By John Kennedy
The News Service of Florida
The U.S. Senate’s $15 billion jobs bill positioned for a vote this week no longer offers any hope for Florida Gov. Charlie Crist’s effort to patch up a gaping hole in state Medicaid spending.
When Crist proposed his $69.2 billion state budget last month, he included $1.2 billion in extra Medicaid funding anticipated to flow to Florida from what at the time was seen as bipartisan support for the jobs package.
But within a couple weeks of Crist’s budget presentation, the Medicaid provision was eliminated from the legislation advanced Monday when five Republicans, including new Massachusetts Sen. Scott Brown, joined Democrats in ending a filibuster that had stalled the measure. A final Senate vote on the bill may occur as early as Wednesday.
Meanwhile, the Medicaid measure is languishing.
“We’re not in a position yet where we’re going to give up on the funding,” Crist spokesman Sterling Ivey told the News Service of Florida on Tuesday. “We realize that as we move into session, we may need to re-evaluate where we go with the state budget. But anything can happen in Washington.”
Crist was among 47 governors who wrote congressional leaders this week urging that the so-called enhanced federal match for Medicaid (FMAP) be extended for six months into 2011. Florida is in line to spend $4.4 billion in extra federal Medicaid money in the three years ending Dec. 31 – but the $1.2 billion the FMAP extension could bring would help carry the state’s troubled health-care program through the budget year ending in June.
“Unfortunately, the length and depth of the recession means states and territories will continue to face significant budget shortfalls long after the enhanced FMAP provisions expire at the end of this calendar year,” the governors wrote in their letter.
Crist was criticized by many lawmakers for rolling the expected Medicaid money into his budget, which he also supplemented with $434 million from a Seminole Tribe gaming compact that remains unresolved.
But Crist defended the FMAP move by pointing out that the 6-month extension had been included in the U.S. House’s jobs bill approved in December, and would likely be revived in a Senate jobs package.
As the Senate package was finalized, however, it was also scaled-back in an effort to win Republican support. The FMAP provision was eliminated, although even if the Senate fails to approve some form of Medicaid funding, the extension could be revived in House-Senate negotiations.

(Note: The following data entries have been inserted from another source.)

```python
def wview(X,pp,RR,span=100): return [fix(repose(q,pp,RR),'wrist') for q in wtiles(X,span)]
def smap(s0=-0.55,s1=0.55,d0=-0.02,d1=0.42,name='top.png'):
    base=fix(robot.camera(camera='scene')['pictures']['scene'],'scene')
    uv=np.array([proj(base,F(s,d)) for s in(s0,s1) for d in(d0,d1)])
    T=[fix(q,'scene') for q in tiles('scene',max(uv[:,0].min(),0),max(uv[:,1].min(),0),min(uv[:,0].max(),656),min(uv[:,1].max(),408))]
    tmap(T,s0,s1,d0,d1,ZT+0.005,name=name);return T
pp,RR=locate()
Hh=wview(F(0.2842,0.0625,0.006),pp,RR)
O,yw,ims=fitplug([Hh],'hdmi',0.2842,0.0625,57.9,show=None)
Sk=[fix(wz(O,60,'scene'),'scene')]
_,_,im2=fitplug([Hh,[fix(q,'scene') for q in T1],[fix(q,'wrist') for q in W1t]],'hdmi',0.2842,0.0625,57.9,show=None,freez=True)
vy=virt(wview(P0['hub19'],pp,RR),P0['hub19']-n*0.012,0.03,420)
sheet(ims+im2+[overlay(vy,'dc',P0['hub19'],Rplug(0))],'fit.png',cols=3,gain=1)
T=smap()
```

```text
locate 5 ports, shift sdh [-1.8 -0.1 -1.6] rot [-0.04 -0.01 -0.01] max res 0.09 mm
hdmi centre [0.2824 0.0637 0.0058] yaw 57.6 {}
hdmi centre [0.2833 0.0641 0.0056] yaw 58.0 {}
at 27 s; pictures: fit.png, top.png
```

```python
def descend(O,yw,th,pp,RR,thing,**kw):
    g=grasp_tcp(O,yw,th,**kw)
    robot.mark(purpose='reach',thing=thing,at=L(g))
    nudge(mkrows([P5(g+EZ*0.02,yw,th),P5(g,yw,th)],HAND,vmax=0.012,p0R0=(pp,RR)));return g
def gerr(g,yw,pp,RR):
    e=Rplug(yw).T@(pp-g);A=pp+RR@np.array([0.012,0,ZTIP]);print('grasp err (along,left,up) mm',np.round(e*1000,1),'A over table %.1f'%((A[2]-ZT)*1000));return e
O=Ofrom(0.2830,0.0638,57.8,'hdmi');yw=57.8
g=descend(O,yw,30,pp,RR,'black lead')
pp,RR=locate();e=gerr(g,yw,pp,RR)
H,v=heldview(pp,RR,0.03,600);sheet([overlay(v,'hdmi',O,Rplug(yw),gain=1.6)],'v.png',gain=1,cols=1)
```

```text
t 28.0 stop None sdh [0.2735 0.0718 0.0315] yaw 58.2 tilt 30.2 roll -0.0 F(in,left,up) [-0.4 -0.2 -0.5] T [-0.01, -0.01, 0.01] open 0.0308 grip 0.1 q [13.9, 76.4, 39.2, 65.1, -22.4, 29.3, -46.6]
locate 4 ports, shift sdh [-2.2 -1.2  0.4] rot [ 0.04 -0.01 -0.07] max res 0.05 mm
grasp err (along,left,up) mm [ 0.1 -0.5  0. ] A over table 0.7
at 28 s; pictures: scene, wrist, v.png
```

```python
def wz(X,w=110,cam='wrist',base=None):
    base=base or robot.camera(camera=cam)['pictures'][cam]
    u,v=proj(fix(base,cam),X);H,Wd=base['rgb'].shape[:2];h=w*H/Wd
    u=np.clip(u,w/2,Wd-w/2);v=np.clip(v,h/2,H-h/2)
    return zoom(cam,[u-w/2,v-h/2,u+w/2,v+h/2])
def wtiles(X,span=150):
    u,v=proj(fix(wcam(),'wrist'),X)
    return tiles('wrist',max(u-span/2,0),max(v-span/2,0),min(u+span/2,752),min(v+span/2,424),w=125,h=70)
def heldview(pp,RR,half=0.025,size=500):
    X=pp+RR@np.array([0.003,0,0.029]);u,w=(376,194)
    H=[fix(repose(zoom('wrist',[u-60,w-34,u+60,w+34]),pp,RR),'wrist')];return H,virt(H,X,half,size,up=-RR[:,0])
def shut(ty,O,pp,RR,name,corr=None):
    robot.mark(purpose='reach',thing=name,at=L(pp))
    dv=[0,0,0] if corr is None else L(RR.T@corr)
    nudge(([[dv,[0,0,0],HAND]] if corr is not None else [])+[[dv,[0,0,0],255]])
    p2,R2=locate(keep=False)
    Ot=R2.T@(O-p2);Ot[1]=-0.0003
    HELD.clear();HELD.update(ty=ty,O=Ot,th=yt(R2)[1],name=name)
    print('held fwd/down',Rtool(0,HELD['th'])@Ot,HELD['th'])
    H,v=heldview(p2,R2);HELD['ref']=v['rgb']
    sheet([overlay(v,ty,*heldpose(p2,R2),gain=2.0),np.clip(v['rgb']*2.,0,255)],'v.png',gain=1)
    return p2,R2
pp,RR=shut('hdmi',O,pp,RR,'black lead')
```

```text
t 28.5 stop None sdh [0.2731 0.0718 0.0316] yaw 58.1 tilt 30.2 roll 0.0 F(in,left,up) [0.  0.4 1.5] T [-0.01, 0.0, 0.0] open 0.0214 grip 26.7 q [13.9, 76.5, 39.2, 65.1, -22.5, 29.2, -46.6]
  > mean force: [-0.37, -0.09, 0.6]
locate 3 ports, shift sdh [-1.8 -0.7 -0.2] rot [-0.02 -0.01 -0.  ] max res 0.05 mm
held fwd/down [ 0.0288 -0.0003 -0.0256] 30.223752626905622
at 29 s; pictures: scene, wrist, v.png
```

But with budget-writers in Florida facing a $3.3 billion shortfall – more than half of it coming from Medicaid costs, alone – the FMAP financing is considered critical. While the Medicaid enhancement has fallen out of the jobs bill, it has been made part of legislation advanced by Sen. Jay Rockefeller, a West Virginia Democrat, and Senate Majority Leader Harry Reid, D-Nevada.
While governors supporting the funding are a bipartisan mix, the FMAP funding now risks being portrayed chiefly as a Democratic initiative in a sharply divided Washington, said some of those closely following the dollars.
“There is a sentiment among economic forecasters that without the FMAP funding, a big drag will be created on the economy across most states,” said Nick Johnson, an analyst with the Center on Budget & Policy Priorities, a Washington, D.C., nonprofit. “But it’s really anyone’s guess about where things are going in Congress right now.”
In Florida, fear cuts across political lines over what happens to the $19 billion state-federal Medicaid program — on track to serve 2.7 million low-income residents – without the 6-month extension of federal aid.
“If we don’t get FMAP, they’ll mutilate Medicaid,” said Karen Woodall, who lobbies on behalf of children’s programs and low-income Floridians.
She warned that such costly – but not mandatory Medicaid programs as the state’s Medically Needy initiative, which provides health coverage for 24,000 critically ill Floridians, could be eliminated.
Sen. Don Gaetz, R-Niceville, a member of the Health and Human Services budget committee, said that if FMAP dollars don’t continue into next year, Medicaid budget-cutting is a certainty.
“When you have a $3 billion budget hole, and health care is one-third of your spending, you’re looking at some significant challenges already,” Gaetz said. “But without FMAP, every optional program will be examined carefully.”